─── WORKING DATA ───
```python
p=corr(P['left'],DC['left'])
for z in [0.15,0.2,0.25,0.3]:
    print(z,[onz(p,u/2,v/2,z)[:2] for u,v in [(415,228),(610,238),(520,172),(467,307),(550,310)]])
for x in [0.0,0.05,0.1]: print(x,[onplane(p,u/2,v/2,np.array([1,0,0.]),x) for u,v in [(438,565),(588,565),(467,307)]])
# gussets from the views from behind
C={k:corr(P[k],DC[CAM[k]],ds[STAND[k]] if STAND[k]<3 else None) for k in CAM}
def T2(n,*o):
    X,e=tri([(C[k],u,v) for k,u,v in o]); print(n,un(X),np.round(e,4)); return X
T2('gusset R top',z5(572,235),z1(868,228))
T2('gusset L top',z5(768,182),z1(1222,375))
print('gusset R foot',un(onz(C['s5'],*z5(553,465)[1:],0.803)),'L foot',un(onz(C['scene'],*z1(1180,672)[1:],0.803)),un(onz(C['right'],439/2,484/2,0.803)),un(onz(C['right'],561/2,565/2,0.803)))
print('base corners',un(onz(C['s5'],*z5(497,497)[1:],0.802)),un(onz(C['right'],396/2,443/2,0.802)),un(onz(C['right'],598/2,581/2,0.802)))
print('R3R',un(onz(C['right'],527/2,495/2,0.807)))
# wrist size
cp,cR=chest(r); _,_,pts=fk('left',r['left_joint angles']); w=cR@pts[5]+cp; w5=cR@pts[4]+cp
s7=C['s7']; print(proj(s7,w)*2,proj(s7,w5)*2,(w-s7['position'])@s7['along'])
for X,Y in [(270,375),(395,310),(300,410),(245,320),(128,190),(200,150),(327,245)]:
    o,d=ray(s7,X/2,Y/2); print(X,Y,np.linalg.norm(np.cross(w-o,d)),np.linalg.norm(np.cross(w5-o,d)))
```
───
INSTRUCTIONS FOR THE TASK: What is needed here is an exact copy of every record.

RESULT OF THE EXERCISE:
```python
p=corr(P['left'],DC['left'])
for z in [0.15,0.2,0.25,0.3]:
    print(z,[onz(p,u/2,v/2,z)[:2] for u,v in [(415,228),(610,238),(520,172),(467,307),(550,310)]])
for x in [0.0,0.05,0.1]: print(x,[onplane(p,u/2,v/2,np.array([1,0,0.]),x) for u,v in [(438,565),(588,565),(467,307)]])
# gussets from the views from behind
C={k:corr(P[k],DC[CAM[k]],ds[STAND[k]] if STAND[k]<3 else None) for k in CAM}
def T2(n,*o):
    X,e=tri([(C[k],u,v) for k,u,v in o]); print(n,un(X),np.round(e,4)); return X
T2('gusset R top',z5(572,235),z1(868,228))
T2('gusset L top',z5(768,182),z1(1222,375))
print('gusset R foot',un(onz(C['s5'],*z5(553,465)[1:],0.803)),'L foot',un(onz(C['scene'],*z1(1180,672)[1:],0.803)),un(onz(C['right'],439/2,484/2,0.803)),un(onz(C['right'],561/2,565/2,0.803)))
print('base corners',un(onz(C['s5'],*z5(497,497)[1:],0.802)),un(onz(C['right'],396/2,443/2,0.802)),un(onz(C['right'],598/2,581/2,0.802)))
print('R3R',un(onz(C['right'],527/2,495/2,0.807)))
# wrist size
cp,cR=chest(r); _,_,pts=fk('left',r['left_joint angles']); w=cR@pts[5]+cp; w5=cR@pts[4]+cp
s7=C['s7']; print(proj(s7,w)*2,proj(s7,w5)*2,(w-s7['position'])@s7['along'])
for X,Y in [(270,375),(395,310),(300,410),(245,320),(128,190),(200,150),(327,245)]:
    o,d=ray(s7,X/2,Y/2); print(X,Y,np.linalg.norm(np.cross(w-o,d)),np.linalg.norm(np.cross(w5-o,d)))
```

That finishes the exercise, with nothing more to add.